I’m fine with talking graph-theoretically. I wasn’t sure how to cash out the idea of a border region in those terms, to be honest–I thought about what you just said, adding an external “region,” but wasn’t sure if that was somehow screwing some technical something or other up in some way. I also figured it would be easier for a lot of people to follow the discussion if I just talked in terms of maps straightforwardly. And also, though I understand how the transformation into graph theory works, I’ve never understood how it’s supposed to make things easier to deal with. Both ways of dealing with the problem seem equally complex to me. But that’s surely because there’s a lot I don’t know.
Thanks for the examples, you two. Back to the drawing board…
You know, earlier today I was away from the internet and trying to remember whether spherical maps are also supposed to be 4-colorable. I decided they must be, based on reasoning involving a visualization similar to the one you just described. Take a sphere that’s been divided completely into regions. Now take one of those regions and designate it “the outside”. The rest of the regions taken together can be unwrapped from the sphere to form a normal map on a plane. The “outside” region can then be pasted on as a single region surrounding the planar map. And all the relevant connectivity properties of the spherical map are preserved.
It didn’t occur to me at all that this also shows that you can take any map and treat any of its regions as “the external region.” I guess I sort of realized this (though not explicitly) as recorded in the comments in my OP about how you can have internal “external” regions. But anyway, you’re right, this makes it easier for me to see how the notion of a “Border layer” and “Second layer” and so on could be used in a graph-theoretical version of the discussion.
Fourth post in a row!
So this means, right, that you could take any arbitary region on a map, and be able to color those regions bordering it with just three colors, and still have a way to color the rest of the map with four colors.

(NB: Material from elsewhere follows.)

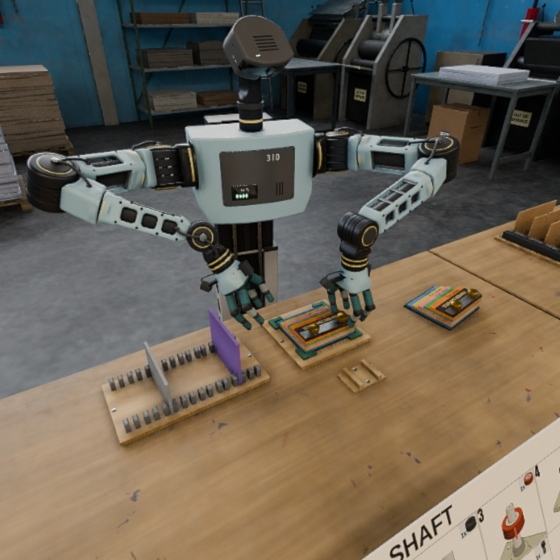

Easiness is in the eye of the beholder, I suppose, but to me, the main advantage graph theory provides is it gets rid of all the mess of irrelevant details of the embedding. All that matters is the abstract notion of regions and adjacencies between them, regardless of whether it’s embedded into the plane one way or another. The one hurdle is whether notions like “planar” and “external space” can be captured purely in terms of this abstract adjacency relation, but by Kuratowski’s theorem, the first can, and as I just mentioned, the second amounts to just picking any arbitrary node to serve as the external space. So, it works, it gets rid of the irrelevant clutter, it helps us draw on a wealth of abstract examples, and it means we don’t have to worry so much about figuring out how best to draw the pictures… Mainly, I’m always about finding the highest useful level of abstraction. For other people, other approaches may be more intuitive.
Yes. After all, just four-color the whole map; the regions bordering the selected region only use the three colors not used for the selected region.
:smack: 
Yes of course…
Right; these would correspond to having a whole set of distinguished “space” nodes, rather than just 1.